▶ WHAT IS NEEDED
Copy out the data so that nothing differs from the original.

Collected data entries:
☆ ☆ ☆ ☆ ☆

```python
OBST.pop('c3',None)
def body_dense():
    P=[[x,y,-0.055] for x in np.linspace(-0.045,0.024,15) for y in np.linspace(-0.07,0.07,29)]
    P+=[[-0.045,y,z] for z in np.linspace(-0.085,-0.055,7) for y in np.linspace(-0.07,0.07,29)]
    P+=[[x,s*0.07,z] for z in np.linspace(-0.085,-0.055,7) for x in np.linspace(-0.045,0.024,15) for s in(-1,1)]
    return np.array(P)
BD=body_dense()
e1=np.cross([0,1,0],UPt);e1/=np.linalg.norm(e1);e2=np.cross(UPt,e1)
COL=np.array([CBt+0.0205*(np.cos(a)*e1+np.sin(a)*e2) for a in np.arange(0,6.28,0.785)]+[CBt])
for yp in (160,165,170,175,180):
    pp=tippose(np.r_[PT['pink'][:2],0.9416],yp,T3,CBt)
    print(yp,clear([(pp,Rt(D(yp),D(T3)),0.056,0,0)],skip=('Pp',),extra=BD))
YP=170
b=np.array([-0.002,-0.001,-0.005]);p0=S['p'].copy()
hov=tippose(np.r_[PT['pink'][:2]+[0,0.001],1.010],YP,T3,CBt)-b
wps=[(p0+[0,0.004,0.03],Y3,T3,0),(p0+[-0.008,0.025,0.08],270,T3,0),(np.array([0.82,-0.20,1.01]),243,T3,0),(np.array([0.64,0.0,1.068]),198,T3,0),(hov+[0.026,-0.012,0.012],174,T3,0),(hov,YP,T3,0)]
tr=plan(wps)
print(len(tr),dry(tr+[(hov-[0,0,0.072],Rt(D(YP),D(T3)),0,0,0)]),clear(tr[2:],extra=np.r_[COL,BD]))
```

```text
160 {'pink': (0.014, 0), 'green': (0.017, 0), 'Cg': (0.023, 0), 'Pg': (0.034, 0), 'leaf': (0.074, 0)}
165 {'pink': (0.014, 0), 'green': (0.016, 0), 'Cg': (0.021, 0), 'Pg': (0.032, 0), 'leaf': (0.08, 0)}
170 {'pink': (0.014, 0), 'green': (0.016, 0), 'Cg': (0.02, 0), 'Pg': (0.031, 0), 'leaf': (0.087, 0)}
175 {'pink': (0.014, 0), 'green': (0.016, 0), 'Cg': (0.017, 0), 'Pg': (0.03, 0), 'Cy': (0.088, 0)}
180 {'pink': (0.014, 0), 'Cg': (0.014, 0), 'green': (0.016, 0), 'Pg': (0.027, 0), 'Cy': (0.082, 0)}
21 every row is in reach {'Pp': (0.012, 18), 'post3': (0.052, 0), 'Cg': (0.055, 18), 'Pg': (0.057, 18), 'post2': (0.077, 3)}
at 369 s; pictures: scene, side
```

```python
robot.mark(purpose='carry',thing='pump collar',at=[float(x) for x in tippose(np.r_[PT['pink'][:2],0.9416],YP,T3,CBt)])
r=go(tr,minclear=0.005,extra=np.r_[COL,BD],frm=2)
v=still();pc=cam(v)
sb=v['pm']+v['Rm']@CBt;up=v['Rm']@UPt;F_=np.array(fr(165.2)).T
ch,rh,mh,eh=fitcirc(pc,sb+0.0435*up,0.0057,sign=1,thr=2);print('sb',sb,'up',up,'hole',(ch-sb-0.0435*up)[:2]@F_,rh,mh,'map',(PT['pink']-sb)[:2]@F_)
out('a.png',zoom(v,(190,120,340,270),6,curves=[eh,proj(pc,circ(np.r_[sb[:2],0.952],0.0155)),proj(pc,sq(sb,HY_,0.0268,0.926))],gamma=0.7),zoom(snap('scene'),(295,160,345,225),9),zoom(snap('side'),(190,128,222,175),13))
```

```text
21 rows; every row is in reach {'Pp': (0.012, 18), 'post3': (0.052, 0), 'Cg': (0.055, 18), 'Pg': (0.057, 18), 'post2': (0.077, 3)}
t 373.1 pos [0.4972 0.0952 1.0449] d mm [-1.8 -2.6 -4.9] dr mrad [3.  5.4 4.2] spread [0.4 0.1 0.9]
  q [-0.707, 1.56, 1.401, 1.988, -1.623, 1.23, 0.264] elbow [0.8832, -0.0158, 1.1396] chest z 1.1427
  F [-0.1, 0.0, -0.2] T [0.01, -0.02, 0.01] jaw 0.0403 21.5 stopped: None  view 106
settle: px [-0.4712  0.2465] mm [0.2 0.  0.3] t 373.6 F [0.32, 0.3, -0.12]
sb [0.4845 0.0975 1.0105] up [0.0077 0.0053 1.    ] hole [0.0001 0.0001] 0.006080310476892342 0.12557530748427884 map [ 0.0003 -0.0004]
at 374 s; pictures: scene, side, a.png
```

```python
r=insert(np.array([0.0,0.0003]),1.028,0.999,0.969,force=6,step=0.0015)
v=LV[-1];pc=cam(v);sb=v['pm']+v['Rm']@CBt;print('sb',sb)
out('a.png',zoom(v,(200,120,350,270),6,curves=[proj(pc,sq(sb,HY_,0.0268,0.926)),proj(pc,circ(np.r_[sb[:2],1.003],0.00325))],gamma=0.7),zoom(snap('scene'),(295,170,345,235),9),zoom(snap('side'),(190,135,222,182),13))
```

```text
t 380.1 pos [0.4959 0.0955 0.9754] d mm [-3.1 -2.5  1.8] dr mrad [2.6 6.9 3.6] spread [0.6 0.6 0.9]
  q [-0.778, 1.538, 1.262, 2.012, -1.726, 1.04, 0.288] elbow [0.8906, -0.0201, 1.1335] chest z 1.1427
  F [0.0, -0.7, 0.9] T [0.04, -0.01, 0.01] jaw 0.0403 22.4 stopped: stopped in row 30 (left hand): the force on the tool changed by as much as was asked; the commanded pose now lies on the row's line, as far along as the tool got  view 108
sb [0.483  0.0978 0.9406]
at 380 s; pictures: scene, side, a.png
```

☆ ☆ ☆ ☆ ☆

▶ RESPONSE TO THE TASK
```python
OBST.pop('c3',None)
def body_dense():
    P=[[x,y,-0.055] for x in np.linspace(-0.045,0.024,15) for y in np.linspace(-0.07,0.07,29)]
    P+=[[-0.045,y,z] for z in np.linspace(-0.085,-0.055,7) for y in np.linspace(-0.07,0.07,29)]
    P+=[[x,s*0.07,z] for z in np.linspace(-0.085,-0.055,7) for x in np.linspace(-0.045,0.024,15) for s in(-1,1)]
    return np.array(P)
BD=body_dense()
e1=np.cross([0,1,0],UPt);e1/=np.linalg.norm(e1);e2=np.cross(UPt,e1)
COL=np.array([CBt+0.0205*(np.cos(a)*e1+np.sin(a)*e2) for a in np.arange(0,6.28,0.785)]+[CBt])
for yp in (160,165,170,175,180):
    pp=tippose(np.r_[PT['pink'][:2],0.9416],yp,T3,CBt)
    print(yp,clear([(pp,Rt(D(yp),D(T3)),0.056,0,0)],skip=('Pp',),extra=BD))
YP=170
b=np.array([-0.002,-0.001,-0.005]);p0=S['p'].copy()
hov=tippose(np.r_[PT['pink'][:2]+[0,0.001],1.010],YP,T3,CBt)-b
wps=[(p0+[0,0.004,0.03],Y3,T3,0),(p0+[-0.008,0.025,0.08],270,T3,0),(np.array([0.82,-0.20,1.01]),243,T3,0),(np.array([0.64,0.0,1.068]),198,T3,0),(hov+[0.026,-0.012,0.012],174,T3,0),(hov,YP,T3,0)]
tr=plan(wps)
print(len(tr),dry(tr+[(hov-[0,0,0.072],Rt(D(YP),D(T3)),0,0,0)]),clear(tr[2:],extra=np.r_[COL,BD]))
```

```text
160 {'pink': (0.014, 0), 'green': (0.017, 0), 'Cg': (0.023, 0), 'Pg': (0.034, 0), 'leaf': (0.074, 0)}
165 {'pink': (0.014, 0), 'green': (0.016, 0), 'Cg': (0.021, 0), 'Pg': (0.032, 0), 'leaf': (0.08, 0)}
170 {'pink': (0.014, 0), 'green': (0.016, 0), 'Cg': (0.02, 0), 'Pg': (0.031, 0), 'leaf': (0.087, 0)}
175 {'pink': (0.014, 0), 'green': (0.016, 0), 'Cg': (0.017, 0), 'Pg': (0.03, 0), 'Cy': (0.088, 0)}
180 {'pink': (0.014, 0), 'Cg': (0.014, 0), 'green': (0.016, 0), 'Pg': (0.027, 0), 'Cy': (0.082, 0)}
21 every row is in reach {'Pp': (0.012, 18), 'post3': (0.052, 0), 'Cg': (0.055, 18), 'Pg': (0.057, 18), 'post2': (0.077, 3)}
at 369 s; pictures: scene, side
```

```python
robot.mark(purpose='carry',thing='pump collar',at=[float(x) for x in tippose(np.r_[PT['pink'][:2],0.9416],YP,T3,CBt)])
r=go(tr,minclear=0.005,extra=np.r_[COL,BD],frm=2)
v=still();pc=cam(v)
sb=v['pm']+v['Rm']@CBt;up=v['Rm']@UPt;F_=np.array(fr(165.2)).T
ch,rh,mh,eh=fitcirc(pc,sb+0.0435*up,0.0057,sign=1,thr=2);print('sb',sb,'up',up,'hole',(ch-sb-0.0435*up)[:2]@F_,rh,mh,'map',(PT['pink']-sb)[:2]@F_)
out('a.png',zoom(v,(190,120,340,270),6,curves=[eh,proj(pc,circ(np.r_[sb[:2],0.952],0.0155)),proj(pc,sq(sb,HY_,0.0268,0.926))],gamma=0.7),zoom(snap('scene'),(295,160,345,225),9),zoom(snap('side'),(190,128,222,175),13))
```

```text
21 rows; every row is in reach {'Pp': (0.012, 18), 'post3': (0.052, 0), 'Cg': (0.055, 18), 'Pg': (0.057, 18), 'post2': (0.077, 3)}
t 373.1 pos [0.4972 0.0952 1.0449] d mm [-1.8 -2.6 -4.9] dr mrad [3.  5.4 4.2] spread [0.4 0.1 0.9]
  q [-0.707, 1.56, 1.401, 1.988, -1.623, 1.23, 0.264] elbow [0.8832, -0.0158, 1.1396] chest z 1.1427
  F [-0.1, 0.0, -0.2] T [0.01, -0.02, 0.01] jaw 0.0403 21.5 stopped: None  view 106
settle: px [-0.4712  0.2465] mm [0.2 0.  0.3] t 373.6 F [0.32, 0.3, -0.12]
sb [0.4845 0.0975 1.0105] up [0.0077 0.0053 1.    ] hole [0.0001 0.0001] 0.006080310476892342 0.12557530748427884 map [ 0.0003 -0.0004]
at 374 s; pictures: scene, side, a.png
```

```python
r=insert(np.array([0.0,0.0003]),1.028,0.999,0.969,force=6,step=0.0015)
v=LV[-1];pc=cam(v);sb=v['pm']+v['Rm']@CBt;print('sb',sb)
out('a.png',zoom(v,(200,120,350,270),6,curves=[proj(pc,sq(sb,HY_,0.0268,0.926)),proj(pc,circ(np.r_[sb[:2],1.003],0.00325))],gamma=0.7),zoom(snap('scene'),(295,170,345,235),9),zoom(snap('side'),(190,135,222,182),13))
```

```text
t 380.1 pos [0.4959 0.0955 0.9754] d mm [-3.1 -2.5  1.8] dr mrad [2.6 6.9 3.6] spread [0.6 0.6 0.9]
  q [-0.778, 1.538, 1.262, 2.012, -1.726, 1.04, 0.288] elbow [0.8906, -0.0201, 1.1335] chest z 1.1427
  F [0.0, -0.7, 0.9] T [0.04, -0.01, 0.01] jaw 0.0403 22.4 stopped: stopped in row 30 (left hand): the force on the tool changed by as much as was asked; the commanded pose now lies on the row's line, as far along as the tool got  view 108
sb [0.483  0.0978 0.9406]
at 380 s; pictures: scene, side, a.png
```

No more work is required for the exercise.